La esgrima de las ideas
Javier Gomá coloca un bonito ramillete de nociones sobre la verdad, la bondad y la ejemplaridad en una comedia punzante, bienhumorada, repleta de diálogos picados, dirigida diligentemente por Juan Carlos Rubio
Las personas virtuosas, ¿son fuente de conflictos? Javier Gomá, filósofo mundano, cree que sí y pone a prueba su hipótesis en El peligro de las buenas compañías, una comedia moral punzante, espiritosa y bienhumorada, recién estrenada en el Teatro Reina Victoria de Madrid. Tristán, su coprotagonista, es un abogado cuyo éxito profesional se ve empañado por las comparaciones que Lola, su querida esposa, establece entre él y Félix, su cuñado, que hace honor a su nombre. Como Helenio Herrera o Zidane, Félix nació con una flor en el culo: todo se le da bien, a cualquier suceso se acomoda y aunque poco ambiciona, las cosas le vienen rodadas. Para colmo de bendiciones, es un buenazo.
Tristán se siente permanentemente cotejado: “¿Por qué no serás como Félix?”, le suelta a veces su esposa, y el estallido de esta pregunta retórica abre una tremenda vía de agua en su mermada autoestima. En este espectáculo, dirigido diligentemente por Juan Carlos Rubio, Gomá pone en solfa la teoría que desarrolló en su Tetralogía de la ejemplaridad y se pone también en solfa a sí mismo: el varón ejemplar es aquí el desencadenante de cuantas aflicciones sufre Tristán, o eso es lo que este cree, porque por debajo de ese pesar suyo hay una profunda envidia de que Félix sea feliz como la mariposa es lepidóptero, sin esfuerzo alguno, cosa que a su laborioso cuñado le parece inédita. Aquel se siente en la Edad de Oro, este vive en el Antropoceno. Son Don Óptimo y Don Pésimo, criaturas de tebeo que atraen sobre sí la luz y el pedrisco, respectivamente.
Gomá ha dado forma a Tristán y a Félix en un molde circense: el abogado es un carablanca perspicaz pero atribulado; su antagonista viene a ser un cruce entre el payaso augusto, cuya felicidad proviene del mero hecho de salir a la pista, y el Pierrot enamorado. Julia, su esposa, está encantada con él, aunque echa en falta en su relación un poquito de picante. Mientras escucha impertérrito a Lola cantar las bondades de su odiado cuñado, Fernando Cayo, proteico intérprete de Tristán, se va cargando de razón como Oliver Hardy en esas películas donde el gordo asiste estupefacto a las catástrofes que Stan Laurel va desencadenando una detrás de otra. Durante su espera activa, con el cargador enchufado, Cayo es la encarnación viva de los efectos perniciosos que la proximidad de la virtud extrema produce en la gente mediana.

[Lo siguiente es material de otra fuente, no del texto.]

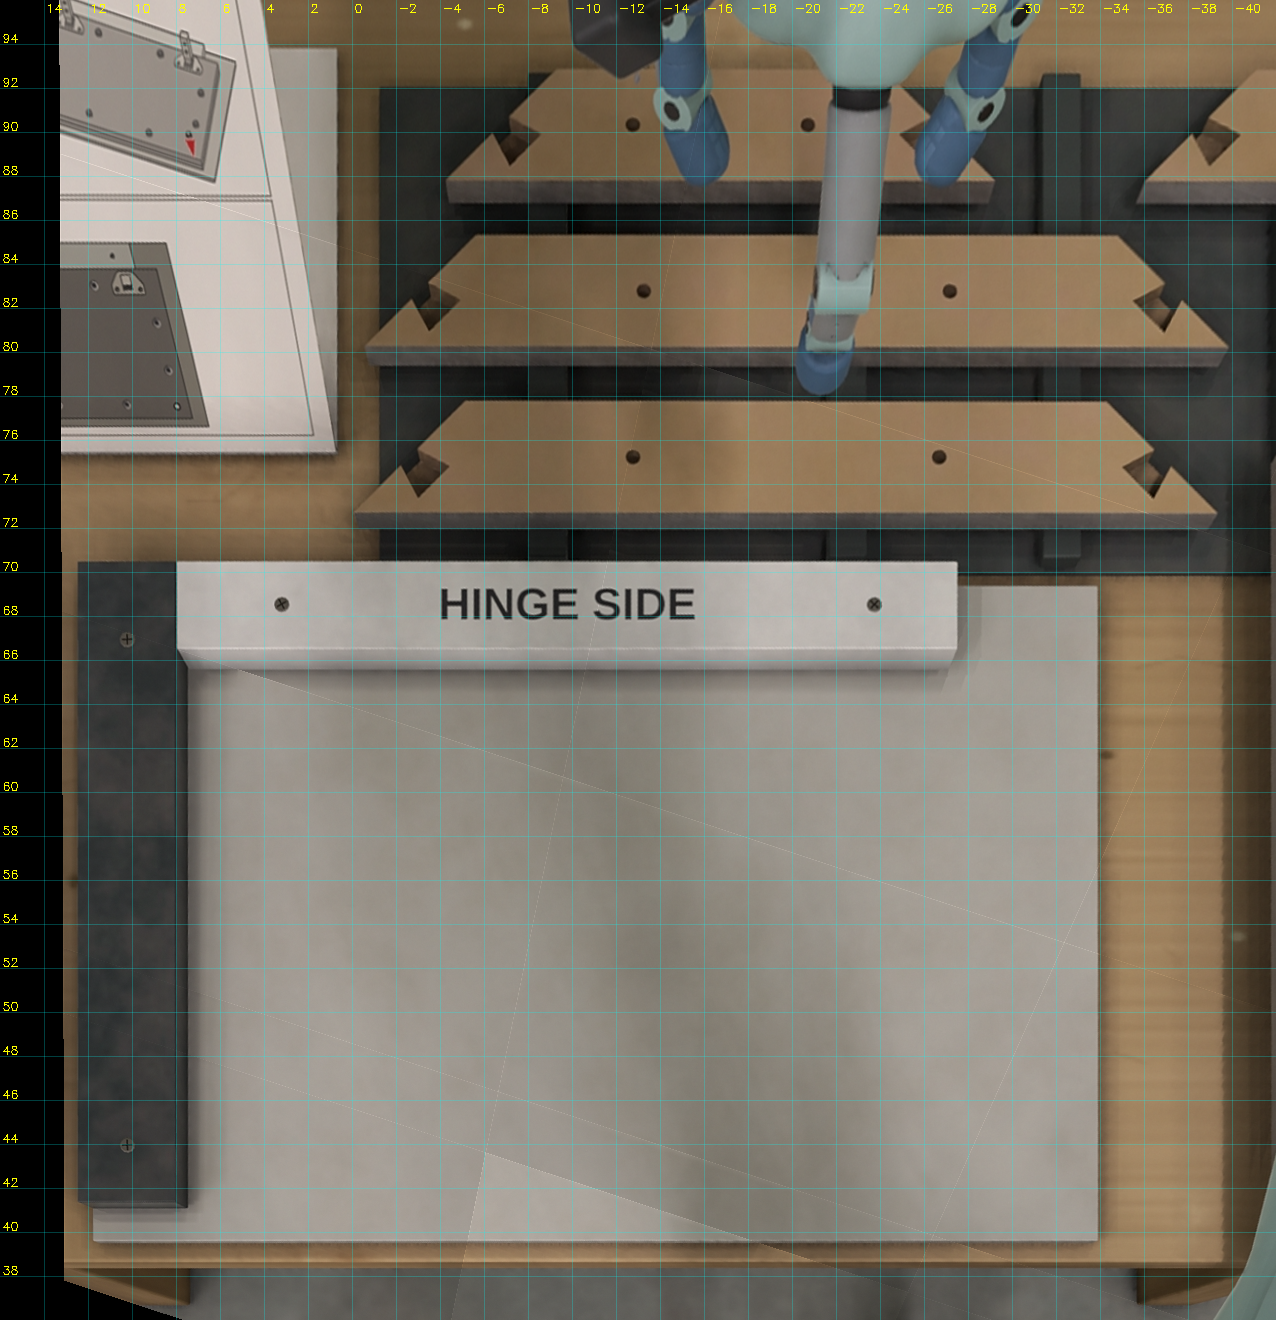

El peligro de las buenas compañías es una comedia de antagonismos masculinos y complicidades femeninas. Al principio, Cayo lleva el peso del discurso, como Laudisi en Así es (si así os parece): Tristán es un raisonneur pirandelliano, el portavoz del autor, pero después esa voz personal suya va pasando de un personaje a otro, democráticamente. Gomá coloca un bonito ramillete de nociones sobre la verdad, la bondad y la ejemplaridad en un búcaro humorístico: administra un principio activo eficaz en un excipiente ligero. Sus diálogos, ágiles, rápidos, están plagados de réplicas picadas, que Ernesto Arias, Carmen Conesa, Miriam Montilla y el propio Cayo espolean todavía más, todos con destreza. En la versión escénica, abreviada respecto a la impresa, se adivina el efecto benéfico que los ensayos han ejercido sobre el original. Ahora, el debate a cuatro voces tiene esa naturalidad propia de las obras que se van corrigiendo a pie de escenario, conforme los actores las dicen y el director las pauta. En la poda que el texto ha sufrido, se han sacrificado frases ingeniosas en aras de que todo se resuelva en una hora y media, que se pasa volando.
‘El peligro de las buenas compañías’. Autor: Javier Gomá. Director: Juan Carlos Rubio. Madrid. Teatro Reina Victoria, hasta el 2 de mayo.